Among other achievements in nearly 25 years in high tech, she was instrumental in the efforts of U.S and international standards organizations (ANSI, ISO) to persuade a number of computer companies to join the Personal Computer Memory Card International Association (PMCIA)  which led to compatible industry-standard compact PC card storage for cameras and laptop computers.

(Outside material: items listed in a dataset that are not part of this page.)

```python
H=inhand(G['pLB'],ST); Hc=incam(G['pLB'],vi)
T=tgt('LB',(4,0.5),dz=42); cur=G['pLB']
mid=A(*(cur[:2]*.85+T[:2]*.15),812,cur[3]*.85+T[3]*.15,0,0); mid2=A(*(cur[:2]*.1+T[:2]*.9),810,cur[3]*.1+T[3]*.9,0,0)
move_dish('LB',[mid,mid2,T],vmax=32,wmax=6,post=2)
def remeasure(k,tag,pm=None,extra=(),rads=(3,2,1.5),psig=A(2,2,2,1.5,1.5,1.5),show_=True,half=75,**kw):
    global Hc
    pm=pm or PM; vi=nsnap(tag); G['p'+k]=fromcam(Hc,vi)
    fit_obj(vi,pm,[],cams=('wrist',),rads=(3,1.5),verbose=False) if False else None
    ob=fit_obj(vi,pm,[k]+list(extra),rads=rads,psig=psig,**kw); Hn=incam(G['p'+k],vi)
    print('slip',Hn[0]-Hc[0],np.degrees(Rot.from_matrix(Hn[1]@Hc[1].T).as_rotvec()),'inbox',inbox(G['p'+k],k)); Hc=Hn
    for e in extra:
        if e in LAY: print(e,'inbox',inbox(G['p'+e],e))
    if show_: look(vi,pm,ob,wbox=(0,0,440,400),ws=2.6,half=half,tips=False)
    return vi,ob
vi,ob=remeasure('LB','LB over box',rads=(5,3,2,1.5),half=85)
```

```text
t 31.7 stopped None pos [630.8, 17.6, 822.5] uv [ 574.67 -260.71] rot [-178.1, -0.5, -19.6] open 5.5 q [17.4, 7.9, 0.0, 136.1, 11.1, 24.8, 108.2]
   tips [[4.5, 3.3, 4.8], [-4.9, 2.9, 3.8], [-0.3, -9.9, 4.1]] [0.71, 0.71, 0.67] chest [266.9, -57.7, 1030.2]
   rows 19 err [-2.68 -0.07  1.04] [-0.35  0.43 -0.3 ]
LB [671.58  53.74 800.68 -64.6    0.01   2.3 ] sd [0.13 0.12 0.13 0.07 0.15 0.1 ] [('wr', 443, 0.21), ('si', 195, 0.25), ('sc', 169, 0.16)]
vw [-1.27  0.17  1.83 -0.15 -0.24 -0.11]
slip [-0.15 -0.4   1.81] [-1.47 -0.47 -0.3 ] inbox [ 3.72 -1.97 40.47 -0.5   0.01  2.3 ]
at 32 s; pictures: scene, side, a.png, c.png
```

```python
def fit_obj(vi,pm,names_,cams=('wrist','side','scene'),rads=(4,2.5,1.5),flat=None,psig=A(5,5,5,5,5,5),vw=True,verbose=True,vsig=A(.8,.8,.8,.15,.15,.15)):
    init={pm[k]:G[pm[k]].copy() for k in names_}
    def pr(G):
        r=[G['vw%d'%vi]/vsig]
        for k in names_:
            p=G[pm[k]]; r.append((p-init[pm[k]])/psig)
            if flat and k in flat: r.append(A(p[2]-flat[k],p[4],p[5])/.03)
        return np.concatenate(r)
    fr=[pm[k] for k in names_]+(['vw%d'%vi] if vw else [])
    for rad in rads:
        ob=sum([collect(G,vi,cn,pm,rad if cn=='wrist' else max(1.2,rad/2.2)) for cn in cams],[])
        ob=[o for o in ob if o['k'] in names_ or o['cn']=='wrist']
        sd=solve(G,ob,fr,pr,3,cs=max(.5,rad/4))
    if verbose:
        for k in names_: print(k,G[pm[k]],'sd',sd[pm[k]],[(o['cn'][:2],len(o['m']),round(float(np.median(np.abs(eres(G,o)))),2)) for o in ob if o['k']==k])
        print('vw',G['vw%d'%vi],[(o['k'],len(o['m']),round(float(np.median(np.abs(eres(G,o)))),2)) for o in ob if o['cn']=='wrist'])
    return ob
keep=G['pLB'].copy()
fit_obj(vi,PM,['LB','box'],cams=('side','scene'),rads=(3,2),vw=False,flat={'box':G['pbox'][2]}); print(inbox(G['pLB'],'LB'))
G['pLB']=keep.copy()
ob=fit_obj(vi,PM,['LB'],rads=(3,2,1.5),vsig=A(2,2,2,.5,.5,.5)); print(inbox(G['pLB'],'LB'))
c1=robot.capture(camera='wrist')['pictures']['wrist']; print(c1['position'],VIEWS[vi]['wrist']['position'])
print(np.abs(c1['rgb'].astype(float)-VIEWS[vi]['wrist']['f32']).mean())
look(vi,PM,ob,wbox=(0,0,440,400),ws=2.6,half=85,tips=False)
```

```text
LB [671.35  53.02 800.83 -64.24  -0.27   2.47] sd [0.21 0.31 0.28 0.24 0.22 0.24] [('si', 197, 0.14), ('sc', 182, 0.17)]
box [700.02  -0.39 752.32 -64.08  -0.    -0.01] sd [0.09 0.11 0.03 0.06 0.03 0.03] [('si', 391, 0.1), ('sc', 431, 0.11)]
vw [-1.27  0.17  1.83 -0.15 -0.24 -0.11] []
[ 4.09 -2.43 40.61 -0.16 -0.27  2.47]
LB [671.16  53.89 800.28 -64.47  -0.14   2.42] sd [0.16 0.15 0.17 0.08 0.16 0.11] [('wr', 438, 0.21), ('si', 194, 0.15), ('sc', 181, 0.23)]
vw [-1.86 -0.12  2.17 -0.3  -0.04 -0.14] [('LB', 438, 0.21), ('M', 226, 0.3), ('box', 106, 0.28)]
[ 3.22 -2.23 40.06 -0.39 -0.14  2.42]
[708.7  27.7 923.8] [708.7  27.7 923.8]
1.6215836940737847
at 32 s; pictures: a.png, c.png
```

​In 1994, after she had gynecological surgery, pathologists examining the tissue they had removed decided it was ovarian cancer. She started her first round of chemotherapy. Meanwhile Polaroid imploded, laying off about 1500 people in 1996.  Anticipating trouble, Virginia had moved to Xionics, where she focused on the user interface for its copier.. In 1998, she needed a second surgery and decided to retire. “I thought nature was telling me to slow down,” she recalled

 

During her recovery, she regularly walked from her Belmont home to the nearby Benton Library, a tiny branch of the town library based in a century-old former school chapel. It was about four short blocks away, just the right distance, and, she noted, it had a bathroom. But in 2006 the town decided to close it to save money. Virginia rallied her neighbors and incorporated the nonprofit Friends of the Benton Library, which now operates the facility with volunteer staff and supported entirely by donations. 

 

Following her retirement, she was elected to Belmont Town Meeting, helped edit a local environmental newsletter, joined the Thursday Club, a women’s group founded in 1890 to read aloud from classic works of literature, and became an active member of the Beth El Temple Center.  She enjoyed growing vegetables in her community garden plot. A loyal alumna, she helped organize at least seven Harvard-Radcliffe class reunions and monthly lunch gatherings of Radcliffe classmates.. 

 

She also became a certified mediator and an active member and board secretary of North Shore Community Mediation; she did small claims mediation for the Salem District Court.

 

​Sadly, the ovarian cancer came back, after one of the longest remissions on record. No promising treatments were available.

 

​Predeceased by her parents, her sister Patricia, and a cousin,. she is survived by her beloved partner of more than thirty years, John Goodman; two stepsons, Tucker Goodman (Stephanie) and EbenGoodman (Ali), and three step-grandchildren, Elsa, Beau, and Iris Goodman, to whom she was “Grandma Ginny.:  She is also survived by two cousins and many devoted friends..

 

​A service at the Brown & Hickey Funeral Home in Belmont, MA on March 30 conducted by Rabbi Jonathan Kraus was followed by burial at Beit Olam East Cemetery in Wayland, MA.

 

​Tax-deductible donations to the Friends of the Benton Library in her memory would be greatly appreciated by her family and friends.  Checks marked Virginia S. Jordan Fund on the memo line may be sent to The Friends of the Benton Library, P. O. Box 425, Belmont, MA 02476.